Lane Line Detection Algorithm - Ultra-Fast-Lane-Detection

Lane line detection algorithms are usually classified into two types: one is based on semantic segmentation or instance segmentation based on visual features, such as LaneNet and SCNN, and the other is a model that solves the no-visual-clue problem by predicting the points where the lane lines are located by using visual features, such as Ultra-Fast-Lane-Detection, which is mentioned in this paper. Lane-Detection.

offical github : /cfzd/Ultra-Fast-Lane-Detection

paper : Ultra Fast Structure-aware Deep Lane Detection

The following figure shows the structure of the whole model, which can be basically divided into three parts: the Backbone, the Auxiliary part, and the Group Classification part used for the selection of lane line candidates. As you can see, since the part of the pipeline that participates in the final inference is only downsampled, unlike the segmentation model that has multiple rounds of upsampling, the overall computational effort of the model is quite low, and according to the results given in the paper, it can be as high as 300FPS.

The Backbone part uses a smaller ResNet18 or ResNet34, and downsamples to 4X as the final feature, which is actually a shallow feature, as segmentation models usually downsample to 16x or 32x. The paper also mentioned that using a larger sense field can achieve good detection results, which can greatly improve the inference speed of the model.

The Auxiliary section concatenates and upsamples three layers of shallow features for instance segmentation. Its purpose is to enhance the visual features during the training process, without participating in the inference.

The Group Classification section is shown below, and the paper calls it a row-based selecting method based on global image features, i.e., row-indexing on global features to compute candidate points, which incorporates a priori assumptions into the task of lane line detection.

In this way, the a priori hypothesis is incorporated into the task of lane line detection.

For the segmentation task, the size of the final feature map is HxWxC. The categorization is to be along the C direction, where the vector in the C direction represents the class to which the feature vector at a pixel location belongs; in this method, the size of the final feature map is hx(w+1)xC. h is to be sampled in the vertical direction, and the vector in the C direction represents the class to which the feature vector at a pixel location belongs. h is the number of rows to be sampled in the vertical direction (row anchor), h<H; w is the number of lane line candidate locations in the row direction (grid cell), w<W . C is the number of lane lines. The classification is along the w-direction, i.e., for each lane line, the probability of it appearing in each grid cell at a horizontal position is calculated in its predefined vertical direction h. The classification is done in the w-direction.

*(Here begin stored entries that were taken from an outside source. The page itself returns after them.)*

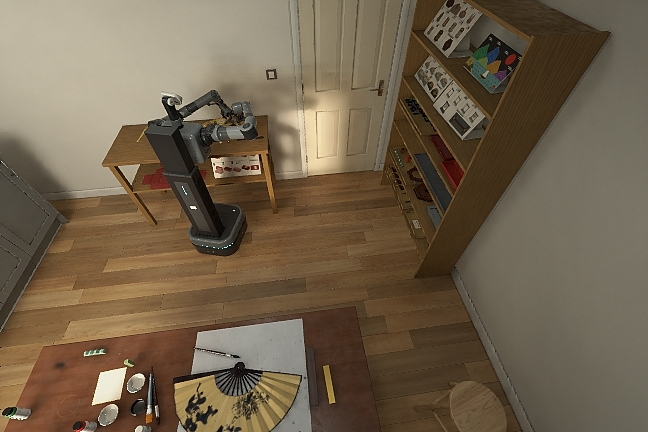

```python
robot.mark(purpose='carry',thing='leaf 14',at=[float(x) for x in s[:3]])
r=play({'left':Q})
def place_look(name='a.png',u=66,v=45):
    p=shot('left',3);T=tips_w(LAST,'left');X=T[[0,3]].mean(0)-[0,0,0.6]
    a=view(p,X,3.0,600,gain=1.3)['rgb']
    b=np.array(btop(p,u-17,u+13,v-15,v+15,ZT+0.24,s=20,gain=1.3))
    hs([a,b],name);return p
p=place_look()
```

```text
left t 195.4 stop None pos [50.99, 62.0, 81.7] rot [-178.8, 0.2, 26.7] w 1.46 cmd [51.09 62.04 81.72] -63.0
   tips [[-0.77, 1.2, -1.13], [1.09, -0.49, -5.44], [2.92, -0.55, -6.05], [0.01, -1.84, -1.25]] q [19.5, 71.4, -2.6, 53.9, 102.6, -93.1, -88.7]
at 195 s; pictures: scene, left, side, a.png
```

The Loss function used in the article is divided into three parts, namely, the multiclassification loss L_cls , the segmentation loss L_seg, and the lane structuring loss L_str . Among them, L_cls and L_seg are the two losses commonly used in common classification and segmentation tasks.

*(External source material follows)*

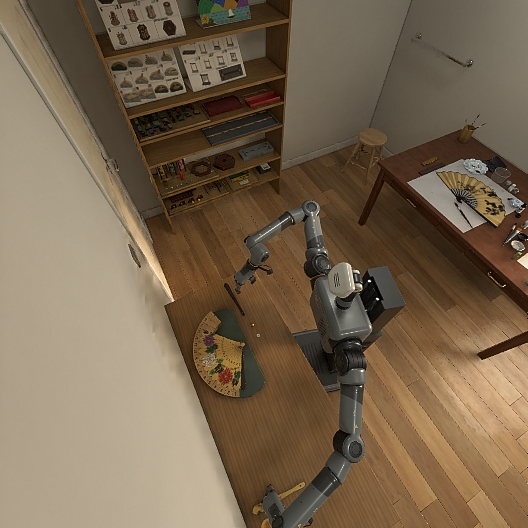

The purpose of the structuring loss is to constrain the shape of the predicted lane lines using a priori knowledge of the lane structure. Where L_sim is the similarity loss and L_shp is the shape loss.

The starting point for the similarity loss is that the distance between two neighboring points in the same lane should be as close as possible, and the L1 paradigm is used to constrain the distance.

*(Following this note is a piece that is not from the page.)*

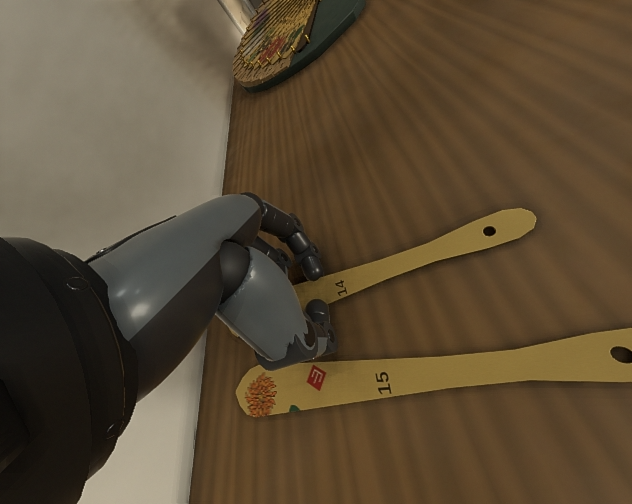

The starting point for shape loss is based on the fact that most lane lines are straight, and even curves are mostly approximately straight. For the same lane line, the location of candidate points for lane lines on neighboring row achor should be chosen to be as close as possible. Ideally it should have a value of 0.

The Loc function is the expectation of the lane point in the jth row anchor of the i-th lane. Prob represents the probability that the kth position in the jth row anchor of lane i is a lane point. Since the background is not counted, the value of k starts from 1.

The paper gives the metric results as shown below, and its evaluation hardware should be an NVIDIA GTX 1080TI. This method greatly improves the inference speed while keeping the accuracy close, and is well suited for real-time detection tasks.

To test its real-world inference performance, I ran it in the NVIDIA RTX 3070+CUDA11+Pytorch1.7 environment. The inference performance of Ultra-Fast-Lane-Detection with a backbone of resnet18 and an input size of (288, 800, 3) is shown below, with a single batch inference speed of about 350FPS, which is basically the same as the results given in the paper.